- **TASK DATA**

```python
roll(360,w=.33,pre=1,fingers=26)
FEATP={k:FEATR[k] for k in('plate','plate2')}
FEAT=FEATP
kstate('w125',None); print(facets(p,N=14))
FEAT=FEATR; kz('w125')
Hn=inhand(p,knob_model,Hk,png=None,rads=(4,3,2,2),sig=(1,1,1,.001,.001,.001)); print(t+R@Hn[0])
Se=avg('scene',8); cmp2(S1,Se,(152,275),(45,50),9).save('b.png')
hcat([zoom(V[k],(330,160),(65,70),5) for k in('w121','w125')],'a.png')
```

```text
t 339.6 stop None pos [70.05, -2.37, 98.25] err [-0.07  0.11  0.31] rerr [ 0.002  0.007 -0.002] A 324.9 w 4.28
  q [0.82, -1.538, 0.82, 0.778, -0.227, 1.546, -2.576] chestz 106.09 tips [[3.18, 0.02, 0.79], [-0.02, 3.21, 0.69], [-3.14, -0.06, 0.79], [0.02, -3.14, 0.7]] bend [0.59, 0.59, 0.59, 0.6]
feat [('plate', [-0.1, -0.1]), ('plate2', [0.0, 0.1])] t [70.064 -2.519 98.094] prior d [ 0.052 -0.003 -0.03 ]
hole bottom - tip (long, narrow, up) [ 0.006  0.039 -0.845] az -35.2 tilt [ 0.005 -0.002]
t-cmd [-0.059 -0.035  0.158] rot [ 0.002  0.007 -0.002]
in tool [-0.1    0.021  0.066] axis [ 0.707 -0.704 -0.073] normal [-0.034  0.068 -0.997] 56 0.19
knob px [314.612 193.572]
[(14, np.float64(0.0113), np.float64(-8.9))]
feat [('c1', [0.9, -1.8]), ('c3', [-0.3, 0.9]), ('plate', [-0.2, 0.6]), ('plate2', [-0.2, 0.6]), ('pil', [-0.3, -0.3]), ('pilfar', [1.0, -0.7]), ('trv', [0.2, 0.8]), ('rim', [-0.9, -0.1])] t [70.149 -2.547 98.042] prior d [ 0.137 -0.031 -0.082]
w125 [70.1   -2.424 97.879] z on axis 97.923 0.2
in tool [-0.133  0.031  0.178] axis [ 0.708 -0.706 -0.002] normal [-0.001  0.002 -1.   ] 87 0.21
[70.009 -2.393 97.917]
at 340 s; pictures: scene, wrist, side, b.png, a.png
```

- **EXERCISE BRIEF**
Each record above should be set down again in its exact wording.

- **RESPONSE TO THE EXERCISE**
```python
roll(360,w=.33,pre=1,fingers=26)
FEATP={k:FEATR[k] for k in('plate','plate2')}
FEAT=FEATP
kstate('w125',None); print(facets(p,N=14))
FEAT=FEATR; kz('w125')
Hn=inhand(p,knob_model,Hk,png=None,rads=(4,3,2,2),sig=(1,1,1,.001,.001,.001)); print(t+R@Hn[0])
Se=avg('scene',8); cmp2(S1,Se,(152,275),(45,50),9).save('b.png')
hcat([zoom(V[k],(330,160),(65,70),5) for k in('w121','w125')],'a.png')
```

```text
t 339.6 stop None pos [70.05, -2.37, 98.25] err [-0.07  0.11  0.31] rerr [ 0.002  0.007 -0.002] A 324.9 w 4.28
  q [0.82, -1.538, 0.82, 0.778, -0.227, 1.546, -2.576] chestz 106.09 tips [[3.18, 0.02, 0.79], [-0.02, 3.21, 0.69], [-3.14, -0.06, 0.79], [0.02, -3.14, 0.7]] bend [0.59, 0.59, 0.59, 0.6]
feat [('plate', [-0.1, -0.1]), ('plate2', [0.0, 0.1])] t [70.064 -2.519 98.094] prior d [ 0.052 -0.003 -0.03 ]
hole bottom - tip (long, narrow, up) [ 0.006  0.039 -0.845] az -35.2 tilt [ 0.005 -0.002]
t-cmd [-0.059 -0.035  0.158] rot [ 0.002  0.007 -0.002]
in tool [-0.1    0.021  0.066] axis [ 0.707 -0.704 -0.073] normal [-0.034  0.068 -0.997] 56 0.19
knob px [314.612 193.572]
[(14, np.float64(0.0113), np.float64(-8.9))]
feat [('c1', [0.9, -1.8]), ('c3', [-0.3, 0.9]), ('plate', [-0.2, 0.6]), ('plate2', [-0.2, 0.6]), ('pil', [-0.3, -0.3]), ('pilfar', [1.0, -0.7]), ('trv', [0.2, 0.8]), ('rim', [-0.9, -0.1])] t [70.149 -2.547 98.042] prior d [ 0.137 -0.031 -0.082]
w125 [70.1   -2.424 97.879] z on axis 97.923 0.2
in tool [-0.133  0.031  0.178] axis [ 0.708 -0.706 -0.002] normal [-0.001  0.002 -1.   ] 87 0.21
[70.009 -2.393 97.917]
at 340 s; pictures: scene, wrist, side, b.png, a.png
```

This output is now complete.